Frazier donated most of the $32 million in startup funds for the museum. Frazier's mission statement for the museum is "To evoke a passion for the knowledge and understanding of history, so that all who pass through our doors may learn from the past, live in the present and better prepare for the future."

==Political fundraising==

Frazier donated money and organized fundraisers for both Democrats such as Kentucky Governor Paul E. Patton and Republicans such as George W. Bush. A fundraiser at his house in 1999 for Bush set the record for most money raised for a primary candidate in Kentucky, collecting over $650,000.

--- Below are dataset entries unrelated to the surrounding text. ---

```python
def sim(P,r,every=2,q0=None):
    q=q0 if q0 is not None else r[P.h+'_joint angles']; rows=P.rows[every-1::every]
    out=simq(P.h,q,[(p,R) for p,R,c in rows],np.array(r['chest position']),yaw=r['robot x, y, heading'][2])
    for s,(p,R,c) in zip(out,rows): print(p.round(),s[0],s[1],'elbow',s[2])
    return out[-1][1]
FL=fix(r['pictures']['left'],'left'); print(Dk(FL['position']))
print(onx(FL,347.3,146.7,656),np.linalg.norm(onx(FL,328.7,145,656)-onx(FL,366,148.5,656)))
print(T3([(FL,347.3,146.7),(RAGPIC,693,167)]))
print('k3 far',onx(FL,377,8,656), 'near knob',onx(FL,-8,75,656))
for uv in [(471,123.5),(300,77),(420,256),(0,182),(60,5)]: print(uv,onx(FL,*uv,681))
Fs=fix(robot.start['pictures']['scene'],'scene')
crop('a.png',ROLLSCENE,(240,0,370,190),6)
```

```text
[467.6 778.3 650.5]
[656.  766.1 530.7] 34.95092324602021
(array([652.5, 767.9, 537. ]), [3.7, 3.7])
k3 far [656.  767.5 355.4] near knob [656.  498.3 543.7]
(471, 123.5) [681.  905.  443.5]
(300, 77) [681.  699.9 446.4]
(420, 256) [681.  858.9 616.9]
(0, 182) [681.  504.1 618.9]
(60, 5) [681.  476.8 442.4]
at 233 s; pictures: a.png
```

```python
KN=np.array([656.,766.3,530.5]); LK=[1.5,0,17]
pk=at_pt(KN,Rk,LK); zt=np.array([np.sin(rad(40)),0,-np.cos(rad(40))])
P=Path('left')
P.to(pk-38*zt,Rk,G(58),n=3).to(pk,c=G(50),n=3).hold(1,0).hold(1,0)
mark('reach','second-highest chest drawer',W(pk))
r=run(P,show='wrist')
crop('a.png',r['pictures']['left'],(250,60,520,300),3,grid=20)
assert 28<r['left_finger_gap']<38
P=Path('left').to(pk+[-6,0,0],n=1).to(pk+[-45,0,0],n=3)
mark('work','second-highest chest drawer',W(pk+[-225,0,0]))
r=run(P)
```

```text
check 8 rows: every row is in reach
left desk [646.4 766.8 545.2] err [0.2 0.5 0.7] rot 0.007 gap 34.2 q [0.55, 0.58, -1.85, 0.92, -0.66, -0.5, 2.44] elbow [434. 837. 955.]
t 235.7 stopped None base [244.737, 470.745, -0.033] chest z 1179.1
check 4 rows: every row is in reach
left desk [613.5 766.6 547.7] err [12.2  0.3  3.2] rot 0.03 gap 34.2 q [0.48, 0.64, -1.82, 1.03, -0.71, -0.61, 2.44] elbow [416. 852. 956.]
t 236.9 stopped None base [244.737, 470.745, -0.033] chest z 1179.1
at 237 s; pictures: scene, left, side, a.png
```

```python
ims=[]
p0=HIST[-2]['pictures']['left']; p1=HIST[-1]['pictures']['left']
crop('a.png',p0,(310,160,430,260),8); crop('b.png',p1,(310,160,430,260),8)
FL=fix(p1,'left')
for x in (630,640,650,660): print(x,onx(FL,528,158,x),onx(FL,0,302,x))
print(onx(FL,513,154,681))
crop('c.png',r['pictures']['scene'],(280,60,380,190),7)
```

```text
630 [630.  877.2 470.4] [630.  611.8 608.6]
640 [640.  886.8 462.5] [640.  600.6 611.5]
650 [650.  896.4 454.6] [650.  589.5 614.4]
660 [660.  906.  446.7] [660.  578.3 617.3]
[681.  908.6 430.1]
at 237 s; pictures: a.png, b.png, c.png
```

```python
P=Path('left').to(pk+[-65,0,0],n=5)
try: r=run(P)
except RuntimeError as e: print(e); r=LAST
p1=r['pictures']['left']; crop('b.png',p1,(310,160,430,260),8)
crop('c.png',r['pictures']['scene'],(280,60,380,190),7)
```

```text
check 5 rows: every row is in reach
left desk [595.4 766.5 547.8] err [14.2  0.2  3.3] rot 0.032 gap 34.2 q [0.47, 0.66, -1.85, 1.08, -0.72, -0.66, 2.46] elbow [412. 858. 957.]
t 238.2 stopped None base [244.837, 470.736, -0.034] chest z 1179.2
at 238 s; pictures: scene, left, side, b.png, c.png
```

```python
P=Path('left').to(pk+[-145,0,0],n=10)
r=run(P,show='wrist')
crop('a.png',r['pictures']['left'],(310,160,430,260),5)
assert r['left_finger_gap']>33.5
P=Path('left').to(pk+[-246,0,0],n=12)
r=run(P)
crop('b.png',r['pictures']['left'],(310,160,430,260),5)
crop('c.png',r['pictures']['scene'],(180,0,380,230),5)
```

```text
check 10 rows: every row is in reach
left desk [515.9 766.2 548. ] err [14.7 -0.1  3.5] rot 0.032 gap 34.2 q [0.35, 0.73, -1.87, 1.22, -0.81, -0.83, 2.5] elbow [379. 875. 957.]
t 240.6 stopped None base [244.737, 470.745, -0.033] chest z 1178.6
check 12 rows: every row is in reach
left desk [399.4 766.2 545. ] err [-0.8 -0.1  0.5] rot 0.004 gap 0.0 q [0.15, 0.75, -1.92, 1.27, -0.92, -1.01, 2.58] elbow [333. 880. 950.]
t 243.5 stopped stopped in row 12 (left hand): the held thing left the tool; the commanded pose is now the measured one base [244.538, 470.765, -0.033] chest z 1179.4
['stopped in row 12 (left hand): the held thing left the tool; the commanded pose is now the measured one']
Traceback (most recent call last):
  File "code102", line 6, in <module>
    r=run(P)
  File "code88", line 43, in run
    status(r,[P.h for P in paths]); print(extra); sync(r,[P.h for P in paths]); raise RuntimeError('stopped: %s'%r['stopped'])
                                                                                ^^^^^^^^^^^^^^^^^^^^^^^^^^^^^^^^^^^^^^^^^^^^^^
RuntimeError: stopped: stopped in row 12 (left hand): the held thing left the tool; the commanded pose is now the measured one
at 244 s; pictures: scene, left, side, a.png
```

From 2000 to 2004, he donated over $89,000 to political campaigns - nearly all of them Republican.

==Awards==

Frazier holds honorary doctorates from the University of Louisville and Bellarmine University. He won the Louisville Urban League's Equality Award in 1990. In 2002 he was given the Founders Award, a lifetime achievement award and the highest honor given by the Louisville Historical League.

==Personal==

Frazier lived in a house built by his grandfather in 1910 called "The Avish" in the suburban city of Harrods Creek, Kentucky. He also owns a 400 acre farm in Shelby County, Kentucky. His only marriage ended in a divorce, and he had three daughters.

When asked what it is like to use a wheelchair, Frazier responded, "You know, my brain is not in a wheelchair. It's just my body. Basically what I have is bone spurs, both within and outside my spinal column. I'm fairly much paralyzed from basically my waist down. With a mobile wheelchair like this, I can get out and move around really pretty well. The last thing in the world that I wanted to do was to stay at home, sit around and do nothing."

Frazier was a member of the Sons of the American Revolution, and the River Valley Club. He was a member of the first graduating class of Louisville Country Day, which is the merged male parent school to the current Kentucky Country Day School and received a law degree from the University of Louisville.